Il est fort probable, qu'à court de ressources, ils viennent piocher dans nos poches. Donc sécuriser l'or à l'étranger est la seule option. Même si ça veut dire qu'en cas de crise très grave il faudra prendre un avion pour aller le rejoindre. 

La seule juridiction, que je connaisse, où l'or peut être sécurisé, où il est possible de l'acheter avec des garanties de transparence imbattables et avec des sociétés qui n'ont rien à voir, de loin ou de près avec les US et l'Europe. C'est Singapore. 

Pour ce qui se passe en Italie, c'est exactement ça, le contrôle des capitaux.  Mêmes techniques employés depuis des millénaires par des pouvoirs en perte de contrôle. C'est quelque chose qui redevient banale de nos jours, ça ne l'est pas !

Pour les US, je ne suis pas certain que cette fois ils s'attaquent à l'or. C'est un peu compliqué, il n'y en a probablement pas assez et il faut compter sur les gens pour le rendre.

Bien plus simple pour l'état, et surement quelque chose qui verra le jour... Échanger les 401k et autres IRA contre tenez-vous bien, des super obligations d'état qui ne valent rien.

Échanger leur fonds de retraite contre de la dette d'état serait une solution facile pour eux, c'est faisable en un weekend !

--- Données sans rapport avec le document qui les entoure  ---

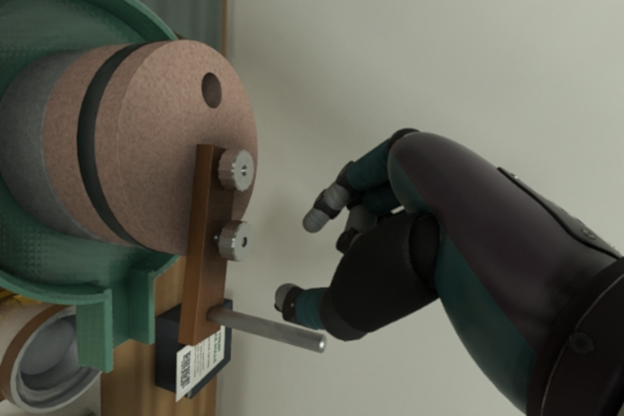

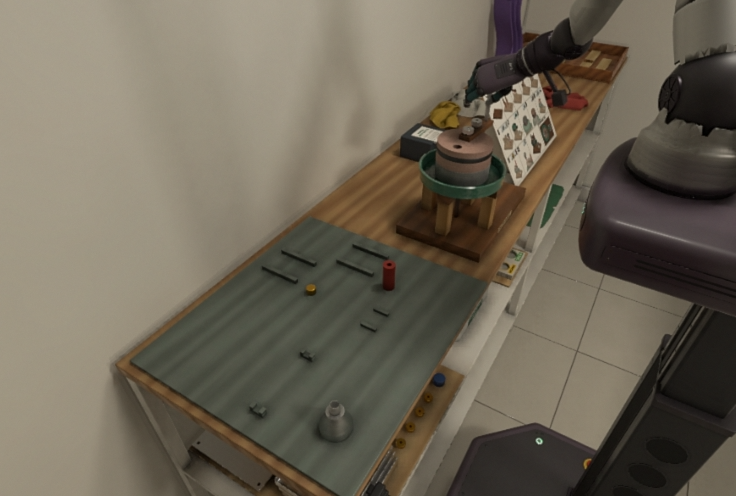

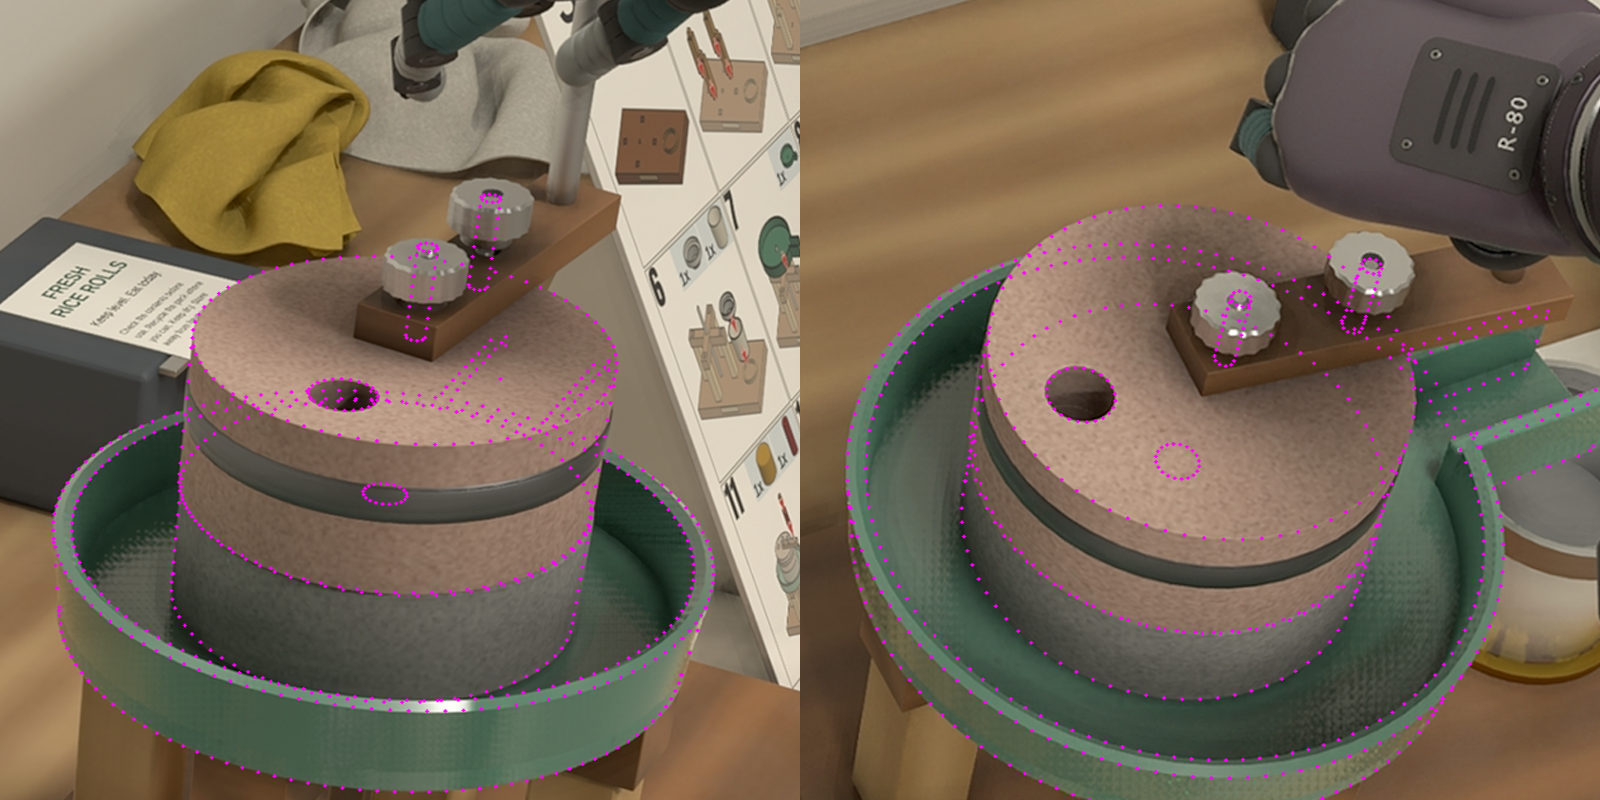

Une chose est certaine, et le nier est nier l'évidence... Ils vont tout ce qu'ils peuvent pour sauver leur système, pour conserver le pouvoir. Tout inclue prendre votre argent et envoyer l'armée dans les rues pour sécuriser les banques. 


Jérôme Boumengel 20/09/2013

Attention à ne pas confondre base monétaire et masse monétaire, cela peut fausser les conclusions...

On peut tout à fait avoir une forte augmentation de la base monétaire et en même temps une baisse de la masse monétaire !

Cordialement

 

Jean 20/09/2013

Juste. La base monétaire est une composante de la masse monétaire. Je vais faire attention aux termes. Vous constatez ici que masse ou base c'est sans appel : http://goo.gl/bZDrgg

Cordialement


Jérôme Boumengel 20/09/2013

Non, pas tout à fait, et c'est ce qui explique pourquoi il n'y a pas d'inflation. Car les réserves des banques commerciales à la banque centrale ne sont pas comprises dans la masse monétaire.

La condition nécessaire pour que ces réserves se déversent dans la masse monétaire est que les banques commerciales distribuent des crédits à l'économie (ménages et entreprises).

Ce n'est pas le cas depuis la crise des subprimes. Le graphique ci-joint est assez parlant également.

Jérôme Boumengel 20/09/2013

Plus fondamentalement, je pense que la théorie quantitative de la monnaie sous sa forme originelle est trop simpliste et ne correspond pas à la réalité économique.

Si c'était le cas, le taux de croissance du niveau des prix devrait être égale à celui de la masse monétaire.

Le graphique ci-joint illustre ma remarque...


Jean 20/09/2013

Les banques centrales sont une hérésie.

La FED existe depuis 100 ans, tout ce qu'elle a réussit à faire c'est diminuer la valeur de l'argent de 98% et créer de bulles.

Les politiques qui contrôle plus ou moins les BC ne comprennent rien à l'économie. 

Je suis plus du côté des Autrichiens perosnnalement. On est loin de tout ça aujourd'hui. 


Jérôme Boumengel 20/09/2013

Quant à Milton Friedman, je pense que ce gars fumait trop sa moquette !

Jean 20/09/2013

:D très probablement, mais c'est sur ses théories qu'ils se basent


Jérôme Boumengel 20/09/2013

Je préfère de très loin John Maynard Keynes... c'est lui qui dès les années 30 expliquait que la demande de monnaie obéissait à 3 motifs, dont celui de la spéculation.

50 ans plus tard, on peut constater que les périodes de croissance de la masse monétaire ont surtout bénéficié aux marchés financiers et immobiliers en créant de nombreuses bulles spéculatives.

Autrement dit, la distribution de crédit par les banques commerciales peut à nouveau créer des bulles spéculatives sur les actifs financiers ou immobiliers, sans que cela touche la demande de biens et de services.